Предложение было принято без голосования… Борис-билетер слушал с кислой улыбкой. Мановением руки он предложил Фиме закончить речь, и тот высказал предположение, что Франклин, Грант и его сотоварищи руководствовались в плавании по северным льдам некоторыми идеями Ломоносова.

— Дорогой коллега! — поднялся Григорий Сагайдачный, — выражая полное удовлетворение, целиком и полностью согласный с вами, я тем не менее…

Он мог бы говорить дольше, но Зяма нетерпеливо напомнил, глянув на стол:

— Время, время, а время, сами понимаете…

Наступило долгое молчание, все чего-то ждали, уставясь на хозяина. А тот рассматривал коньячную рюмку, вертя ее в пальцах.
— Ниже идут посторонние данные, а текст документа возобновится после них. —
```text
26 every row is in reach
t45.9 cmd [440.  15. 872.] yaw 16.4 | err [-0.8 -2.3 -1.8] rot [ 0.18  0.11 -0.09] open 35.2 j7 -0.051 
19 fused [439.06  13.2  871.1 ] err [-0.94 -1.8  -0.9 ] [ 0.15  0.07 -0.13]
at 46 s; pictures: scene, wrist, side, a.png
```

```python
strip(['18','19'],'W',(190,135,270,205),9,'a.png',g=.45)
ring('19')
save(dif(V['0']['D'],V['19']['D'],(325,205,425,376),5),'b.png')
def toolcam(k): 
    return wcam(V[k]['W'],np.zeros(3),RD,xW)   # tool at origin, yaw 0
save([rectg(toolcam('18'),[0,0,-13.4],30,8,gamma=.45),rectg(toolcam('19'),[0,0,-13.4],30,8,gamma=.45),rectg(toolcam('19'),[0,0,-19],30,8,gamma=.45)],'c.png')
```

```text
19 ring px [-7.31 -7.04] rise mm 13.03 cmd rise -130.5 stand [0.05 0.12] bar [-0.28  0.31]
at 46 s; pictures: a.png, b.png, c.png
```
Все понимали, что наступает решающая стадия.

Фима откашлялся, волнение, видимо, стянуло его горло.

— Я, как вы знаете, живу в отрыве от цивилизации, в закрытом городе, до нас газеты часто не доходят… Хочется узнать, сколько за памятный знак в честь Франклина дадут таких же знаков в честь… эээ… сына одного инспектора учебных заведений города Симбирска?

И уставился на Бориса-билетера.

Тот пожал плечами.

— Смотря где. Официально в магазине для коллекционеров за сто единиц Франклина дадут восемьдесят знаков с сыном инспектора, не помню уж его фамилию. Но… — Билетер закурил. — Но в толкучке около магазина — за одного Франклина дадут десять уроженцев Симбирска, если не больше: он ведь очень популярен среди жителей земли, отдающих ему свою любовь за смелость в полярных льдах.

И Борис приступил к решающей стадии. Вновь произведены были манипуляции с потайными кнопками в письменном столе, выдвижной поднос предъявил наследникам найденные в айсберге сокровища. Всего на полминуты — и в волнении вставшие наследники сели. Вопрос “сколько на одного?” витал в воздухе, но так и не повис на языке кого-либо.